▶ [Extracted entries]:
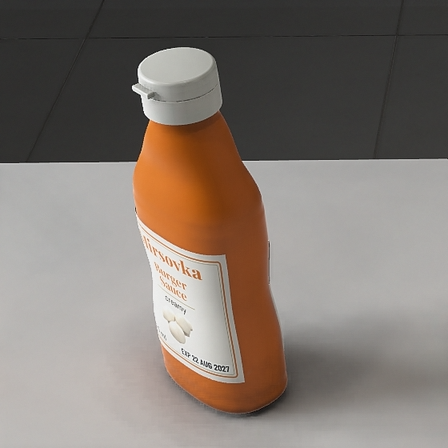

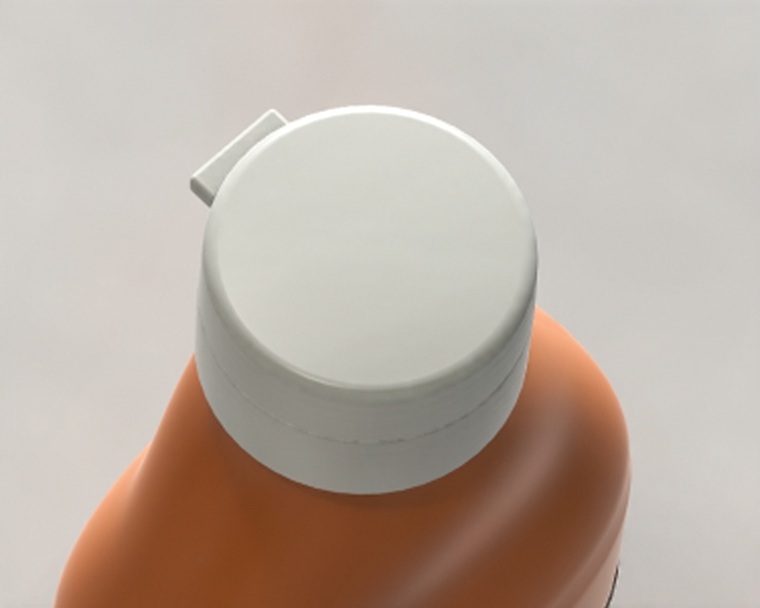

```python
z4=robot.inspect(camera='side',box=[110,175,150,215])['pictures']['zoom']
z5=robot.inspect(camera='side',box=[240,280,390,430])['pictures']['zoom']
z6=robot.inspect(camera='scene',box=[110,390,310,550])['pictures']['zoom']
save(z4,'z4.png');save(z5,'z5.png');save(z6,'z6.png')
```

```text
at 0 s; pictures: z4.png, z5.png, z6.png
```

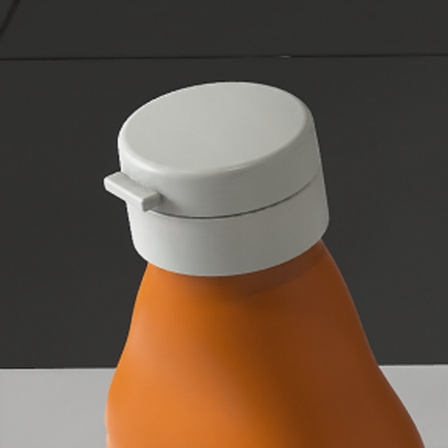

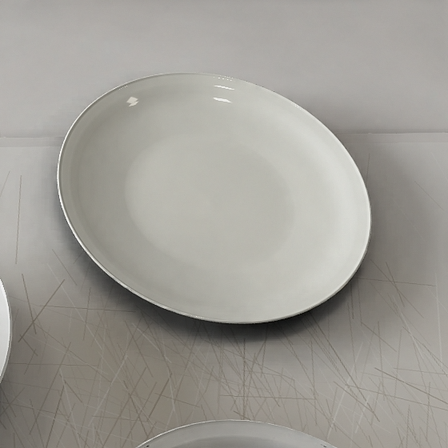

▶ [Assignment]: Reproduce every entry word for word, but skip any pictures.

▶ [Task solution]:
```python
z4=robot.inspect(camera='side',box=[110,175,150,215])['pictures']['zoom']
z5=robot.inspect(camera='side',box=[240,280,390,430])['pictures']['zoom']
z6=robot.inspect(camera='scene',box=[110,390,310,550])['pictures']['zoom']
save(z4,'z4.png');save(z5,'z5.png');save(z6,'z6.png')
```

```text
at 0 s; pictures: z4.png, z5.png, z6.png
```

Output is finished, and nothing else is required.